SmartTimes レランサ社長 スティーブン・ブライスタイン氏

NIKKEI BUSINESS DAILY 日経産業新聞日経産業新聞 Smart Times

社員に権限を与えると、モチベーションにもなるし、ビジネス結果を上げる要因ともなり得る。一見するとエンパワーメントのように思われる形だけのエクササイズほど不信感を生み出すものはないということは、しっかり覚えておく必要がある。

米国ボストン市生まれ。戦略コンサルティング会社、レランサ(東京・千代田)の社長。国際経営学修士(MBA)とコンピューターサイエンス博士号を取得。

私はエンパワーメントをこのように定義している。「自分個人の働きを通してビジネス結果に貢献する能力」だと。エンパワーメント自体は決断に関係するものではなく、また単に権限だけを指すものでもない。エンパワーメントには社員がビジネス結果を出す能力が含まれていなければならない。

ある企業の最大の営業部門の部長は何億ドルという売り上げの責任を担っていた。彼は戦略開発ワークショップを開催し、そこでマネジャーの士気を上げることを期待していた。

彼らに戦略をデザインさせれば、彼らも責任感を覚え、モチベーションも積極性も上がるだろう、と考えた。ところがそれは机上の空論にすぎなかった。

実は彼と最高経営責任者(CEO)はその戦略をすでに大部分作成済みだったのだ。営業部長はそのことを知ればマネジャーたちの士気が下がる可能性があると考え、ワークショップ中は、そのことを彼らから隠していた。

そして実は既に決まっていた戦略に行きつくようにあらかじめ計画された戦略開発エクササイズをやらせたのだ。そのような策略にマネジャーたちが誰も気付きはしない訳はなかった。

戦略ワークショップの前にある戦略決定が既になされていたからといって、マネジャーたちがやる気をなくすというわけではない。ほとんどの場合、戦略の中にはマネジャーや社員の範囲外のものがあって当たり前なのだ。

戦略ワークショップでは、その制限のある部分、ない部分を明確にすることで、参加者にパワーを与えるのだ。制限がないなどという振りをすることは間違いだ。

マネジャーや社員全員に自分たちがいつでもビジネス結果を出す力を与えられていると感じさせる必要などない。必要な時、必要な場面でビジネス結果の一部に対する権限を与えるだけでも、大体は十分なのだ。

ビジネスで結果を出すために必要な場面で助けを求めることは、彼らへのエンパワーメントとなる。
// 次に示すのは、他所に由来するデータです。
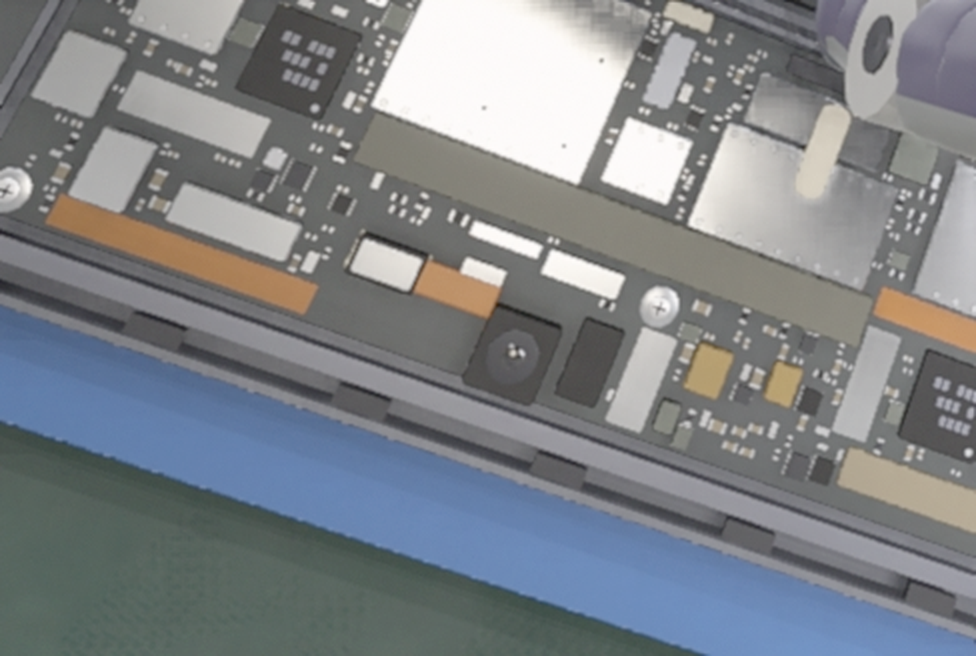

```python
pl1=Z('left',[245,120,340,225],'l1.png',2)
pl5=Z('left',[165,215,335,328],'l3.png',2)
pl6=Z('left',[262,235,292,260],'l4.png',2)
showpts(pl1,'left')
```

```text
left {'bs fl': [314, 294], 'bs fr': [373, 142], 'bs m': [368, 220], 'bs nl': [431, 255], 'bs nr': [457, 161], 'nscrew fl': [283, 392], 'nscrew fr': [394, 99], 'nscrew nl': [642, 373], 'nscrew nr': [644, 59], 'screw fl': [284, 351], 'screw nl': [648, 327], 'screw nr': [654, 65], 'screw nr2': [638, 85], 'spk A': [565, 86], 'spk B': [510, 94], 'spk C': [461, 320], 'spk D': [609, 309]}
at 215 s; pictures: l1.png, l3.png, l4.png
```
また、助けを求めることほど効果のあるエンパワーメントはない。

人を助ければ、人はとてもパワーを感じるものなのだ。他人をエンパワーメントすることはできない。人は自分で自分をエンパワーメントしなければならないからだ。

あなたにできるのはその邪魔となっている障害物を取り除いてあげることだ。自分に与えられたパワーを使うかどうかは、社員一人ひとりにかかっている。